Charlemagne (d. 814) was crowned in the basilica of Aachen (Germany), which he had dedicated to the Mother of God. He received the relic of the belt of the Blessed Virgin given to him by the Empress of Constantinople (today Istanbul,Turkey) with great devotion and wore a medal of Our Lady around his neck all his life. As he was nearing his death, he asked to be buried with a statue of the Madonna and Child placed on his heart.
After his death, the Council of Mainz (Germany) instituted the feast of the Assumption in the whole Frankish Empire. Charlemagne's empire marked the end of feudalism and the beginning of the unification of Europe, which was born at the same time as Christianity, under the protection of the Mother of God.

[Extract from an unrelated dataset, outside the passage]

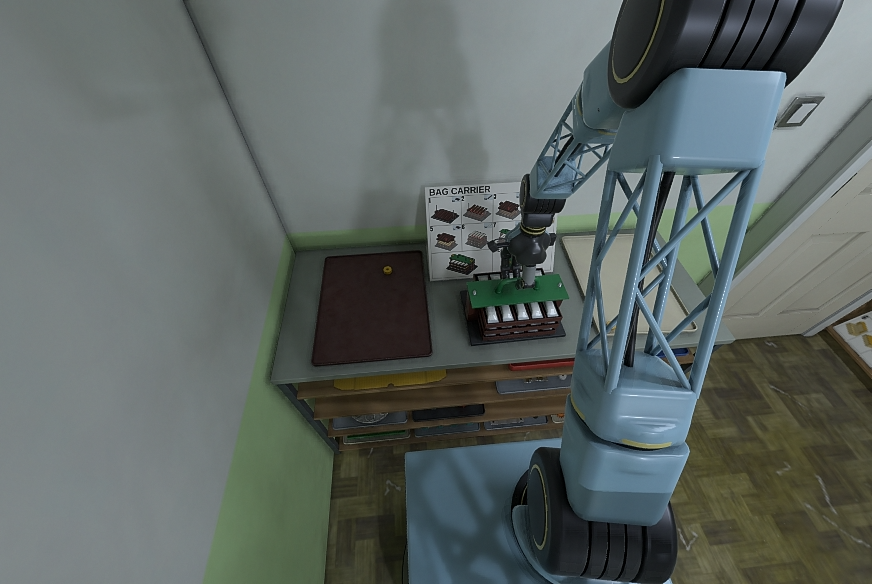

In 778, weary of the stubborn resistance of the Saracen Lord Mirat in the citadel of Mirambel (now the citadel of Lourdes), Charlemagne was about to give up and lift the siege, when his friend Turpin, bishop of Puy-en-Velay (southern France), had an inspiration. He obtained permission to go and parley with the besieged, asking Mirat whether he would accept to sign the treaty of surrender not to Charlemagne, but to the Queen of Heaven.
The terms of the surrender were agreeable to the Moorish chief, who laid down his arms at the feet of the Black Madonna of Le Puy, and was baptized. On the day of his baptism, Mirat changed his name to Lorus, which became the name of his city, and later “Lourdes.” A thousand years before her apparition to Saint Bernadette, the Virgin had thus officially been given dominion over the place where she appeared in the 19th century!